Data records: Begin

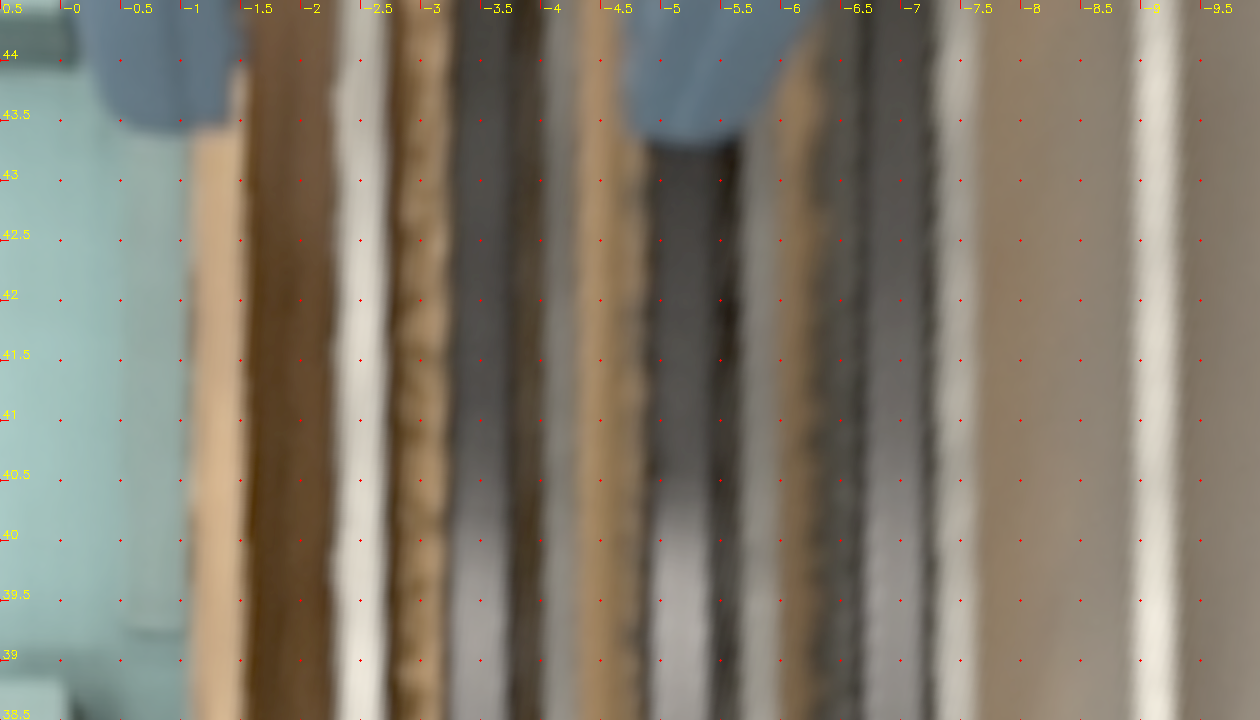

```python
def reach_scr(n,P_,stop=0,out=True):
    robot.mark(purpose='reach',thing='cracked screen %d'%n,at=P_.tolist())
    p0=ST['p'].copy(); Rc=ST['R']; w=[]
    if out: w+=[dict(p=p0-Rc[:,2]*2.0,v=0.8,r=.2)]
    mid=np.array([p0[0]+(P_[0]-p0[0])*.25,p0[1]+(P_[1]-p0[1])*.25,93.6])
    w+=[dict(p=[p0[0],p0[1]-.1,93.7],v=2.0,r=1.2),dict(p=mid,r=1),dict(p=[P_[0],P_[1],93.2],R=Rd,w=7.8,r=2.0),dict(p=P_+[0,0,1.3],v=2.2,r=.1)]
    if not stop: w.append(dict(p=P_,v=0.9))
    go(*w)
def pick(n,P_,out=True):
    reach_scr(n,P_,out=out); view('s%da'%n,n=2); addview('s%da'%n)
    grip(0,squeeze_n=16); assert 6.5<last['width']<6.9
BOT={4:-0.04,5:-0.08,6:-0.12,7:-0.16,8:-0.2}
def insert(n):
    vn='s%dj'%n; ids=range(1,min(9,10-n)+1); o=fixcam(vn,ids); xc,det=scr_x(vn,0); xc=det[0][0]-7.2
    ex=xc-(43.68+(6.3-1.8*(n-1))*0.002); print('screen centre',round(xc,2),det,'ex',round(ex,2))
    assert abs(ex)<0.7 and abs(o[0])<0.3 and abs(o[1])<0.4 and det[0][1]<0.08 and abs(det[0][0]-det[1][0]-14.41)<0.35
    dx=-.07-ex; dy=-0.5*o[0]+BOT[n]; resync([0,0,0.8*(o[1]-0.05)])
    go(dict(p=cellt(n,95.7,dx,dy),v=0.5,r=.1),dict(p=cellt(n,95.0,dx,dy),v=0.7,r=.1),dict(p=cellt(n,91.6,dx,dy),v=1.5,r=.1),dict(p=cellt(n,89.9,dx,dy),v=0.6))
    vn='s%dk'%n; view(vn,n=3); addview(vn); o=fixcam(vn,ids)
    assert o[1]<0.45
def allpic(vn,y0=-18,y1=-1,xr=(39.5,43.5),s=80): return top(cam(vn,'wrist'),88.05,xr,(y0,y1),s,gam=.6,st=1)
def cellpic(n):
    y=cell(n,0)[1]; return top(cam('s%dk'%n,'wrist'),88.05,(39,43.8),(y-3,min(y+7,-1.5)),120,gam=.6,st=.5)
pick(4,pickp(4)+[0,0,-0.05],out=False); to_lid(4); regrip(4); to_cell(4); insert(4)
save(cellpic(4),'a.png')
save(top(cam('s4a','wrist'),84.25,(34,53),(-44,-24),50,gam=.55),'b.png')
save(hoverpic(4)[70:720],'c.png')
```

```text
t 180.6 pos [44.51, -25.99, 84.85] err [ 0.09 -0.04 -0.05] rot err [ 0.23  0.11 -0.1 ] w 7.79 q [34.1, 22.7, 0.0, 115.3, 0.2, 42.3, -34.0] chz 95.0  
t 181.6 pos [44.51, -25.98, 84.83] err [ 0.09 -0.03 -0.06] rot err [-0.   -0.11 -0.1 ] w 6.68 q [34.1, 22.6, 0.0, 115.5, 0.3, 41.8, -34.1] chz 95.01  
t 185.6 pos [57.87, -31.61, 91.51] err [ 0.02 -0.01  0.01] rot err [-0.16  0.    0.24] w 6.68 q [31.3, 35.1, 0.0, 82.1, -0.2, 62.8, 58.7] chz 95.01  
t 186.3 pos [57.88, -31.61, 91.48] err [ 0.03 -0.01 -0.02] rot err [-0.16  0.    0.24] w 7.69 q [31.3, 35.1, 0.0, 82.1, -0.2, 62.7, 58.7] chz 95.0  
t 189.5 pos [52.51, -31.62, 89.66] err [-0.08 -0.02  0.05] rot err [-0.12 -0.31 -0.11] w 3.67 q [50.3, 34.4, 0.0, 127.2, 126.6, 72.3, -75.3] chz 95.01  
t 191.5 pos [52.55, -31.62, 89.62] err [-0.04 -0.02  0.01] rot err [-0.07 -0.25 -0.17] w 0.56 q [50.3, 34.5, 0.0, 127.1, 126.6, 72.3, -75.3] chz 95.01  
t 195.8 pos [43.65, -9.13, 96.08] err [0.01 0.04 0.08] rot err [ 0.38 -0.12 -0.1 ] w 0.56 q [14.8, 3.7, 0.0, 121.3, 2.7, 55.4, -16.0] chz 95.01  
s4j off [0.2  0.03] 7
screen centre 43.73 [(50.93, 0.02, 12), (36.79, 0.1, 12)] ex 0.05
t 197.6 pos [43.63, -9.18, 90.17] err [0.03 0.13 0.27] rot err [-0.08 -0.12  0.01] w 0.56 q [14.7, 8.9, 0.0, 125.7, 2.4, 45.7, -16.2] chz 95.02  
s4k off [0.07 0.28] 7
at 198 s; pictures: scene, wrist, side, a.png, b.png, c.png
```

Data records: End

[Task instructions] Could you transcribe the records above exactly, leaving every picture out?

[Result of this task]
```python
def reach_scr(n,P_,stop=0,out=True):
    robot.mark(purpose='reach',thing='cracked screen %d'%n,at=P_.tolist())
    p0=ST['p'].copy(); Rc=ST['R']; w=[]
    if out: w+=[dict(p=p0-Rc[:,2]*2.0,v=0.8,r=.2)]
    mid=np.array([p0[0]+(P_[0]-p0[0])*.25,p0[1]+(P_[1]-p0[1])*.25,93.6])
    w+=[dict(p=[p0[0],p0[1]-.1,93.7],v=2.0,r=1.2),dict(p=mid,r=1),dict(p=[P_[0],P_[1],93.2],R=Rd,w=7.8,r=2.0),dict(p=P_+[0,0,1.3],v=2.2,r=.1)]
    if not stop: w.append(dict(p=P_,v=0.9))
    go(*w)
def pick(n,P_,out=True):
    reach_scr(n,P_,out=out); view('s%da'%n,n=2); addview('s%da'%n)
    grip(0,squeeze_n=16); assert 6.5<last['width']<6.9
BOT={4:-0.04,5:-0.08,6:-0.12,7:-0.16,8:-0.2}
def insert(n):
    vn='s%dj'%n; ids=range(1,min(9,10-n)+1); o=fixcam(vn,ids); xc,det=scr_x(vn,0); xc=det[0][0]-7.2
    ex=xc-(43.68+(6.3-1.8*(n-1))*0.002); print('screen centre',round(xc,2),det,'ex',round(ex,2))
    assert abs(ex)<0.7 and abs(o[0])<0.3 and abs(o[1])<0.4 and det[0][1]<0.08 and abs(det[0][0]-det[1][0]-14.41)<0.35
    dx=-.07-ex; dy=-0.5*o[0]+BOT[n]; resync([0,0,0.8*(o[1]-0.05)])
    go(dict(p=cellt(n,95.7,dx,dy),v=0.5,r=.1),dict(p=cellt(n,95.0,dx,dy),v=0.7,r=.1),dict(p=cellt(n,91.6,dx,dy),v=1.5,r=.1),dict(p=cellt(n,89.9,dx,dy),v=0.6))
    vn='s%dk'%n; view(vn,n=3); addview(vn); o=fixcam(vn,ids)
    assert o[1]<0.45
def allpic(vn,y0=-18,y1=-1,xr=(39.5,43.5),s=80): return top(cam(vn,'wrist'),88.05,xr,(y0,y1),s,gam=.6,st=1)
def cellpic(n):
    y=cell(n,0)[1]; return top(cam('s%dk'%n,'wrist'),88.05,(39,43.8),(y-3,min(y+7,-1.5)),120,gam=.6,st=.5)
pick(4,pickp(4)+[0,0,-0.05],out=False); to_lid(4); regrip(4); to_cell(4); insert(4)
save(cellpic(4),'a.png')
save(top(cam('s4a','wrist'),84.25,(34,53),(-44,-24),50,gam=.55),'b.png')
save(hoverpic(4)[70:720],'c.png')
```

```text
t 180.6 pos [44.51, -25.99, 84.85] err [ 0.09 -0.04 -0.05] rot err [ 0.23  0.11 -0.1 ] w 7.79 q [34.1, 22.7, 0.0, 115.3, 0.2, 42.3, -34.0] chz 95.0  
t 181.6 pos [44.51, -25.98, 84.83] err [ 0.09 -0.03 -0.06] rot err [-0.   -0.11 -0.1 ] w 6.68 q [34.1, 22.6, 0.0, 115.5, 0.3, 41.8, -34.1] chz 95.01  
t 185.6 pos [57.87, -31.61, 91.51] err [ 0.02 -0.01  0.01] rot err [-0.16  0.    0.24] w 6.68 q [31.3, 35.1, 0.0, 82.1, -0.2, 62.8, 58.7] chz 95.01  
t 186.3 pos [57.88, -31.61, 91.48] err [ 0.03 -0.01 -0.02] rot err [-0.16  0.    0.24] w 7.69 q [31.3, 35.1, 0.0, 82.1, -0.2, 62.7, 58.7] chz 95.0  
t 189.5 pos [52.51, -31.62, 89.66] err [-0.08 -0.02  0.05] rot err [-0.12 -0.31 -0.11] w 3.67 q [50.3, 34.4, 0.0, 127.2, 126.6, 72.3, -75.3] chz 95.01  
t 191.5 pos [52.55, -31.62, 89.62] err [-0.04 -0.02  0.01] rot err [-0.07 -0.25 -0.17] w 0.56 q [50.3, 34.5, 0.0, 127.1, 126.6, 72.3, -75.3] chz 95.01  
t 195.8 pos [43.65, -9.13, 96.08] err [0.01 0.04 0.08] rot err [ 0.38 -0.12 -0.1 ] w 0.56 q [14.8, 3.7, 0.0, 121.3, 2.7, 55.4, -16.0] chz 95.01  
s4j off [0.2  0.03] 7
screen centre 43.73 [(50.93, 0.02, 12), (36.79, 0.1, 12)] ex 0.05
t 197.6 pos [43.63, -9.18, 90.17] err [0.03 0.13 0.27] rot err [-0.08 -0.12  0.01] w 0.56 q [14.7, 8.9, 0.0, 125.7, 2.4, 45.7, -16.2] chz 95.02  
s4k off [0.07 0.28] 7
at 198 s; pictures: scene, wrist, side, a.png, b.png, c.png
```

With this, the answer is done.